8%(퍼센트)、地球人カンパニー生活研究所(지구인컴퍼니 생활연구소)、WASHSWAT(워시스왓)、Jaranda(자란다)、Tictoc Croc(째깍악어)、Apartmentary(아파트멘터리)、CLASSUM(클라썸)、Adriel(아드리엘)、Publy(퍼블리)など毎年投資に成功し、市場で注目されたスタートアップのフォロー調達のニュースは後続の投資ニュースは、1~2年聞こえてこない。第2の Kurly と呼ばれた「Onul Hoi(오늘회、「今日の回」の意)」を運営する Today Table(오늘식탁、「今日の食卓」の意)はシャットダウンした。
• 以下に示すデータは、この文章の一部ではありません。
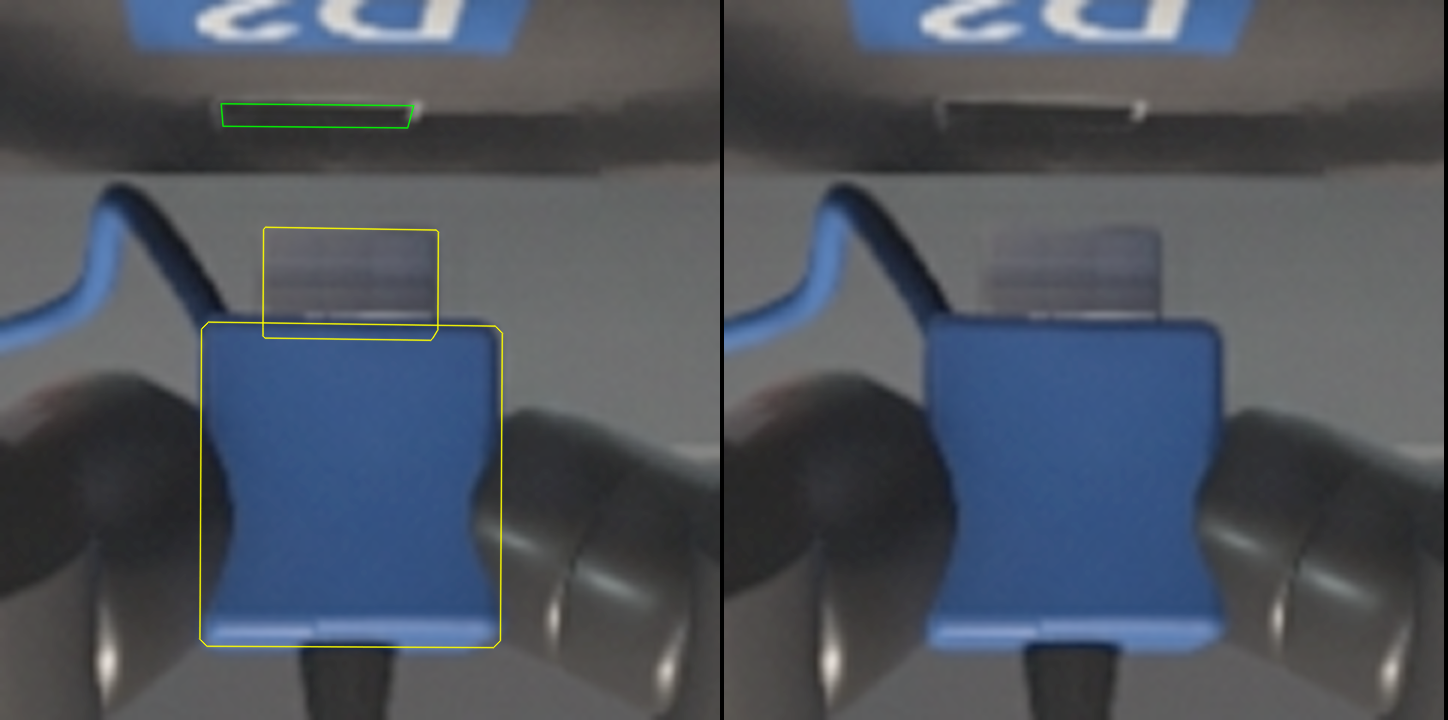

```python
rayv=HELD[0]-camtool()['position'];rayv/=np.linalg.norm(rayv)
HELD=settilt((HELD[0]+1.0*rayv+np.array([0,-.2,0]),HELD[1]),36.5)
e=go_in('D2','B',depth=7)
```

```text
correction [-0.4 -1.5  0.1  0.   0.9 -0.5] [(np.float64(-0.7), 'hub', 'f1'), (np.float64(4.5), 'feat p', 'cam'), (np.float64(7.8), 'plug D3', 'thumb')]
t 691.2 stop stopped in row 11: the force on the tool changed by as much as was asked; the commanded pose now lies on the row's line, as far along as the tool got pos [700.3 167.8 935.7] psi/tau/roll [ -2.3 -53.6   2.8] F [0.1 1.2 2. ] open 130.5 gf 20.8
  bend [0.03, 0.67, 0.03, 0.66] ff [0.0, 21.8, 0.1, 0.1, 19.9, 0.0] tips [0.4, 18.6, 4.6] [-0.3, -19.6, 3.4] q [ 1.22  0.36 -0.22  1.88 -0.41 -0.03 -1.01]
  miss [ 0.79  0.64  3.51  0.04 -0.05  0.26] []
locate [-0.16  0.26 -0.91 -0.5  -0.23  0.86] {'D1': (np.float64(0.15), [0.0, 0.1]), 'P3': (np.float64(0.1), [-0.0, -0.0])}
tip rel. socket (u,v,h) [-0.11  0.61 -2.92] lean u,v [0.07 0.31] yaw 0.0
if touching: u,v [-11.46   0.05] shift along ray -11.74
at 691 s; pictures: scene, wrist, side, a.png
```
設立するとすぐに40~50億ウォンを調達した BIGC(빅크)、Lemon Tree(레몬트리)などもフォローオン調達のニュースは聞こえてこない。もちろん、売上高の増加に伴い資金調達の必要性が減ったり、緊縮政策で安定した運営資金を確保できたりしたのかもしれないが、B2C のプラットフォームが多く、彼らは顧客獲得・事業拡大のための資金調達は不可欠だ。
全体的に、過去に比べて女性創業者が設立したスタートアップ分野が多様化し、調達に成功したスタートアップが増えたのはエコシステムにプラスの影響を与えている。ただし、資金調達において規模の格差があるということは、長期的な生存と関連する可能性があるという点で、これを解決するための方案や支援などが必要と思われる。